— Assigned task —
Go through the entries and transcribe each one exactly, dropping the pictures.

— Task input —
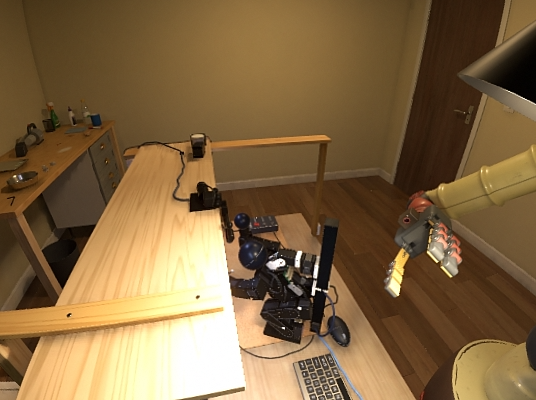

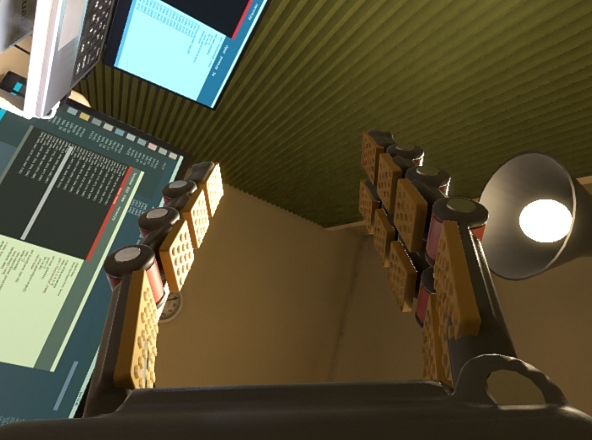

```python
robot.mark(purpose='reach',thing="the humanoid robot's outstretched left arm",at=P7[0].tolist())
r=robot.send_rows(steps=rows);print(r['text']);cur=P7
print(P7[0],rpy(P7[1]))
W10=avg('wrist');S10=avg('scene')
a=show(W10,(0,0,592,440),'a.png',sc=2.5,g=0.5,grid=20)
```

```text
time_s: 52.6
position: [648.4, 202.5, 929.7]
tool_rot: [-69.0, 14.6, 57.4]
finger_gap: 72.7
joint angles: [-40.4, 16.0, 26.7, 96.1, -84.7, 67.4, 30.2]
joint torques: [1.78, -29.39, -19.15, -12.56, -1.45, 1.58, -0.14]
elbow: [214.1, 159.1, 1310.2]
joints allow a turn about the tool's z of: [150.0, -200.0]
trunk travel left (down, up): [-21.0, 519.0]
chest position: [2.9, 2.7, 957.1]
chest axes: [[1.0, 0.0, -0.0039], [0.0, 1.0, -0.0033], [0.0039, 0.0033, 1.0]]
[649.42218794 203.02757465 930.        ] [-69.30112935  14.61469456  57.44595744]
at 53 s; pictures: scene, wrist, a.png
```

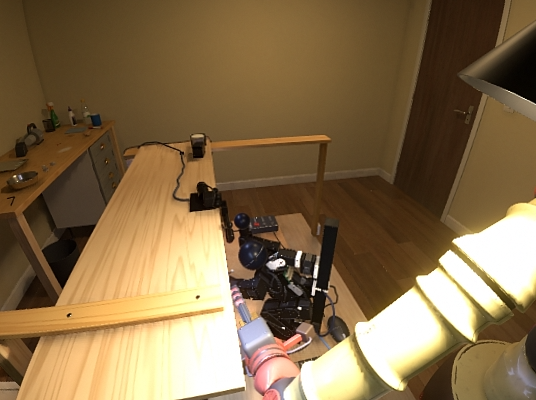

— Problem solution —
```python
robot.mark(purpose='reach',thing="the humanoid robot's outstretched left arm",at=P7[0].tolist())
r=robot.send_rows(steps=rows);print(r['text']);cur=P7
print(P7[0],rpy(P7[1]))
W10=avg('wrist');S10=avg('scene')
a=show(W10,(0,0,592,440),'a.png',sc=2.5,g=0.5,grid=20)
```

```text
time_s: 52.6
position: [648.4, 202.5, 929.7]
tool_rot: [-69.0, 14.6, 57.4]
finger_gap: 72.7
joint angles: [-40.4, 16.0, 26.7, 96.1, -84.7, 67.4, 30.2]
joint torques: [1.78, -29.39, -19.15, -12.56, -1.45, 1.58, -0.14]
elbow: [214.1, 159.1, 1310.2]
joints allow a turn about the tool's z of: [150.0, -200.0]
trunk travel left (down, up): [-21.0, 519.0]
chest position: [2.9, 2.7, 957.1]
chest axes: [[1.0, 0.0, -0.0039], [0.0, 1.0, -0.0033], [0.0039, 0.0033, 1.0]]
[649.42218794 203.02757465 930.        ] [-69.30112935  14.61469456  57.44595744]
at 53 s; pictures: scene, wrist, a.png
```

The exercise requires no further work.